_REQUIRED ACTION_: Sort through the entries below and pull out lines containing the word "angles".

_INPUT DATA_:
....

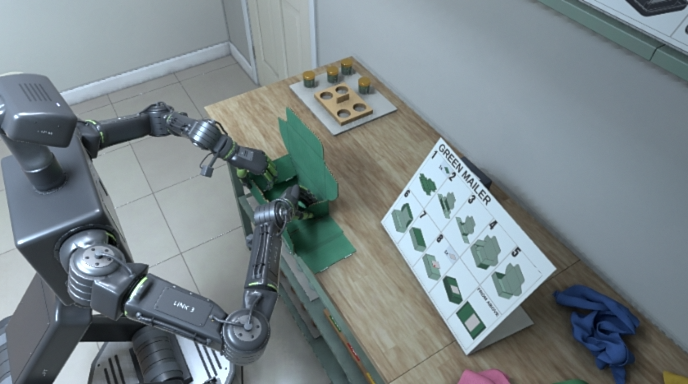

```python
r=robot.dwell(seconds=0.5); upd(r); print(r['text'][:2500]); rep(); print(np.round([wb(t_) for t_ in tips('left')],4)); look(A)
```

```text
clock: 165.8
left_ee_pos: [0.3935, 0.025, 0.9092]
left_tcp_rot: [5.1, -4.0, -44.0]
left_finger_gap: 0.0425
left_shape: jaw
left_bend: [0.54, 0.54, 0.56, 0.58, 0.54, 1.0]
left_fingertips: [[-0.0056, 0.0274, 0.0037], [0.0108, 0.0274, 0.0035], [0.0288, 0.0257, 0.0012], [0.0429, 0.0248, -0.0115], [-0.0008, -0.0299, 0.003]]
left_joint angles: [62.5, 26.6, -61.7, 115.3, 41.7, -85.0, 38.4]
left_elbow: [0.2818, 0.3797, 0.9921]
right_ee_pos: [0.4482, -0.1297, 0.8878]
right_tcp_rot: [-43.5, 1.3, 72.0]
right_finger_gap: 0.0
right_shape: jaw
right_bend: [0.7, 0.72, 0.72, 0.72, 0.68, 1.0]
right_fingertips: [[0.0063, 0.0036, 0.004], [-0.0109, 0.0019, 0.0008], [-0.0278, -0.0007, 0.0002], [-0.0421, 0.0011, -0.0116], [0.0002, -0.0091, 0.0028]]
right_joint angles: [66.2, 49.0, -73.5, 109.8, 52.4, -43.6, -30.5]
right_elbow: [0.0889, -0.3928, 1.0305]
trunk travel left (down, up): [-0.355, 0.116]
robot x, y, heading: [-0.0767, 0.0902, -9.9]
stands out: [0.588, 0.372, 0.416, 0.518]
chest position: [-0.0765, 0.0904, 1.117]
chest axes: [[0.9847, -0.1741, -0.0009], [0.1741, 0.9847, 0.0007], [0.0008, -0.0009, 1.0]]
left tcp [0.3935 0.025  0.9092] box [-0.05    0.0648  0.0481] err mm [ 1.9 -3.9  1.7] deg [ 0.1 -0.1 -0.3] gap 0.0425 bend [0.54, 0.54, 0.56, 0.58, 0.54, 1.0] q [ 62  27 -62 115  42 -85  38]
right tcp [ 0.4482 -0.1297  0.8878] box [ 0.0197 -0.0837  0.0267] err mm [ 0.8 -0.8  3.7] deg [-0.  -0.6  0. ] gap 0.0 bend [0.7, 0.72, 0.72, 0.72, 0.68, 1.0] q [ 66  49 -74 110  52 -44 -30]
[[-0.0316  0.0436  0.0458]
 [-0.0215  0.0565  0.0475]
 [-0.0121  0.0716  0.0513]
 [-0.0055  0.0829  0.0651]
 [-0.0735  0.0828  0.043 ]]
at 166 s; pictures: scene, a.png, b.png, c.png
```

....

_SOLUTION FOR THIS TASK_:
left_joint angles: [62.5, 26.6, -61.7, 115.3, 41.7, -85.0, 38.4]
right_joint angles: [66.2, 49.0, -73.5, 109.8, 52.4, -43.6, -30.5]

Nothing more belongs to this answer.